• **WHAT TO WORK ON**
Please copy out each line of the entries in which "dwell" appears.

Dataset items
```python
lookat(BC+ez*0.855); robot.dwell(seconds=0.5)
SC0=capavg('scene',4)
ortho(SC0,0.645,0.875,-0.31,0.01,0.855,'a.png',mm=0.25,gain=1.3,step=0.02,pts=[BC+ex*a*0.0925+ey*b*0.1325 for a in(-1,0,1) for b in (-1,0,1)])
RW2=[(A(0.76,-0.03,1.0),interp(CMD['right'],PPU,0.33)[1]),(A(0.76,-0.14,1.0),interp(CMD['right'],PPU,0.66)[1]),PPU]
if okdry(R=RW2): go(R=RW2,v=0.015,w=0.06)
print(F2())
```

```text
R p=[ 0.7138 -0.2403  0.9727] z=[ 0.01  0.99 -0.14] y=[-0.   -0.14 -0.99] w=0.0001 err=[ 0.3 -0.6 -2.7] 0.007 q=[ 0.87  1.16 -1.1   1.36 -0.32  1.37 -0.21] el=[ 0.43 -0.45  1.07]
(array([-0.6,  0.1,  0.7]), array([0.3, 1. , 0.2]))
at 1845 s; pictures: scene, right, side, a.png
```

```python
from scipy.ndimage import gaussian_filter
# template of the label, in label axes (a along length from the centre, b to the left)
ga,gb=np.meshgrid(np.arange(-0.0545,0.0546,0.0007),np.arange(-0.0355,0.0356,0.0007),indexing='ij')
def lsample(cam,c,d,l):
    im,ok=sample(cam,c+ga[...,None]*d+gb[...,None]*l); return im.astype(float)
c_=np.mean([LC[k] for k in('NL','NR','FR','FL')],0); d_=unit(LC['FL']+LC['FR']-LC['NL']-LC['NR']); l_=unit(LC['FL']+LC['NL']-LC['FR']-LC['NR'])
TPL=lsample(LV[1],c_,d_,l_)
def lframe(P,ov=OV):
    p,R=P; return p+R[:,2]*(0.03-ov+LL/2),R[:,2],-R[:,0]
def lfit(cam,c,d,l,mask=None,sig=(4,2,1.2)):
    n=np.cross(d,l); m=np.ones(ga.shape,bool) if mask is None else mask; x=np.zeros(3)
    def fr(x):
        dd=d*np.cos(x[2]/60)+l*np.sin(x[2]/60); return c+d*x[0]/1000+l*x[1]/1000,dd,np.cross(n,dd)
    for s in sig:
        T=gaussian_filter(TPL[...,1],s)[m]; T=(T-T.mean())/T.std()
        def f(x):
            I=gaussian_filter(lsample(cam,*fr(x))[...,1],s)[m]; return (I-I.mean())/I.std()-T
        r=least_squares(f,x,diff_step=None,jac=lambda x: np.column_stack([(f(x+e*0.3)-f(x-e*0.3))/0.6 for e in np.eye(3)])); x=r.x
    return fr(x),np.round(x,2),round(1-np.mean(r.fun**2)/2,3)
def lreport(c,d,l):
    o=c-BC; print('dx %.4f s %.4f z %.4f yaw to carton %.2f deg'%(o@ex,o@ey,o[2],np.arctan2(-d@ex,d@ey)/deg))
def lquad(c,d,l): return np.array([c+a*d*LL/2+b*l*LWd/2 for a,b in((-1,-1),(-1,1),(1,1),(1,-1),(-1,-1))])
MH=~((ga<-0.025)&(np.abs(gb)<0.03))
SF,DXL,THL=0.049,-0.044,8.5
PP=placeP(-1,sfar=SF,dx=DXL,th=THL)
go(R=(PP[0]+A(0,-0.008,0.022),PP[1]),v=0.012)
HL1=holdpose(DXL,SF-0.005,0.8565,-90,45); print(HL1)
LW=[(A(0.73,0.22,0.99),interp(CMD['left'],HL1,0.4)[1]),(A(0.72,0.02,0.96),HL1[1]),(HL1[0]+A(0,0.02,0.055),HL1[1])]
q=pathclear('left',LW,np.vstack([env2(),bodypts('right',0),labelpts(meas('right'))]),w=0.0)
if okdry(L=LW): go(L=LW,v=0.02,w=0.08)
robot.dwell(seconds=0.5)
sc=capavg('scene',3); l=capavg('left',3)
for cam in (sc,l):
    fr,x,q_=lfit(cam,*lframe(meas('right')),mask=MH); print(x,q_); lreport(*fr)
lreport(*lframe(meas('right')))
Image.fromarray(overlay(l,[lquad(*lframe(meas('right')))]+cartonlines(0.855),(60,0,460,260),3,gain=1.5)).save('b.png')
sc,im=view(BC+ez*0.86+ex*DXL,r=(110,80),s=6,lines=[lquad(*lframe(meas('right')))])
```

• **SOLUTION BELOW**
lookat(BC+ez*0.855); robot.dwell(seconds=0.5)
robot.dwell(seconds=0.5)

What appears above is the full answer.